A numerical study for tempered time-fractional advection-dispersion equation on graded meshes

TL;DR

This paper introduces a second-order accurate, efficient numerical scheme for the tempered time-fractional advection-dispersion equation using a sum-of-exponentials approximation and graded meshes, reducing computational costs while maintaining accuracy.

Contribution

The paper develops a novel SOE-based time-stepping scheme with graded meshes for improved efficiency and accuracy in solving tempered time-fractional PDEs, with rigorous analysis and numerical validation.

Findings

Achieves same convergence order as classical schemes with less storage and computation.

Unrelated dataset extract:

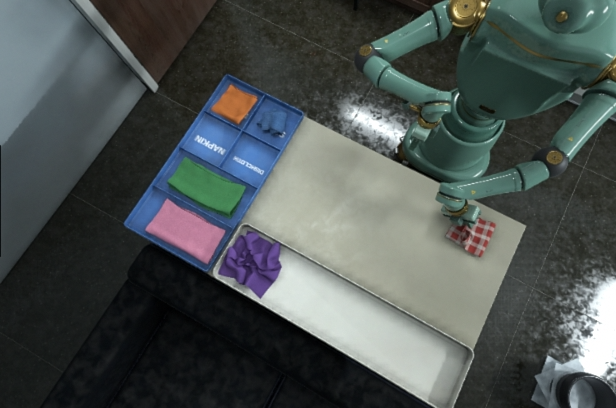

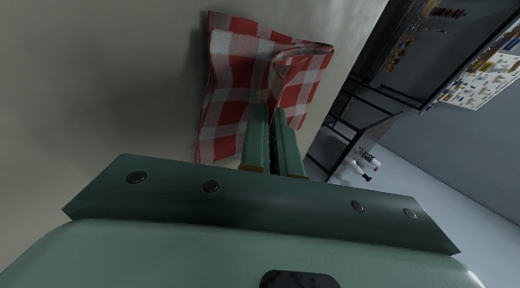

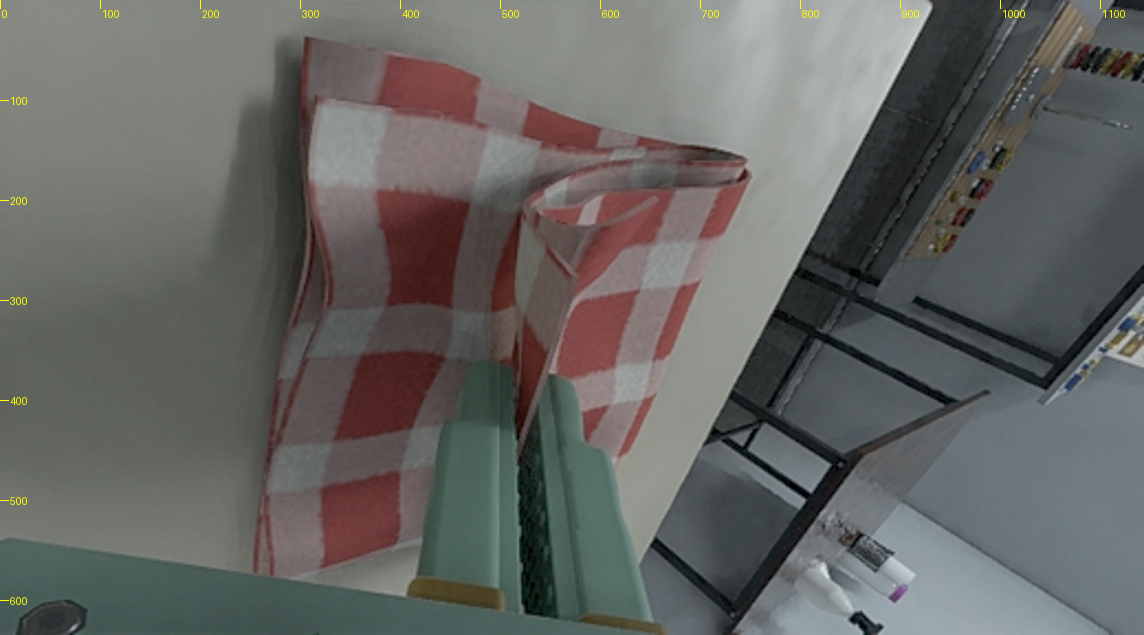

Reduces storage from O(MN) to O(MN_exp) and computational complexity from O(MN^2) to O(MN N_exp).

Numerical results confirm the scheme's accuracy and efficiency.

Abstract

In this paper, we develop a second-order accurate time-stepping scheme for the tempered time-fractional advection-dispersion equation based on a sum-of-exponentials (SOE) approximation to the convolution kernel involved in the fractional derivative. To effectively resolve the weak initial-time singularity at t=0, graded temporal meshes are employed. A fully discrete scheme is constructed by coupling the proposed half-time-level temporal discretization with a finite difference method in space. Compared with the classical L1 scheme, the proposed SOE-based method achieves the same global convergence order while reducing both storage requirements and computational cost. Specifically, the storage demand is reduced from O(MN) to O(MN_exp), and the computational complexity is lowered from O(MN^2) to O(MN N_exp), where M and N denote the numbers of spatial and temporal grid points, respectively, and N_exp is the number of exponential terms used in the SOE approximation. The unique solvability, stability and accuracy of the resulting scheme are rigorously analyzed. Several numerical results are presented to confirm the sharpness of the error analysis and to demonstrate the efficiency of the proposed method.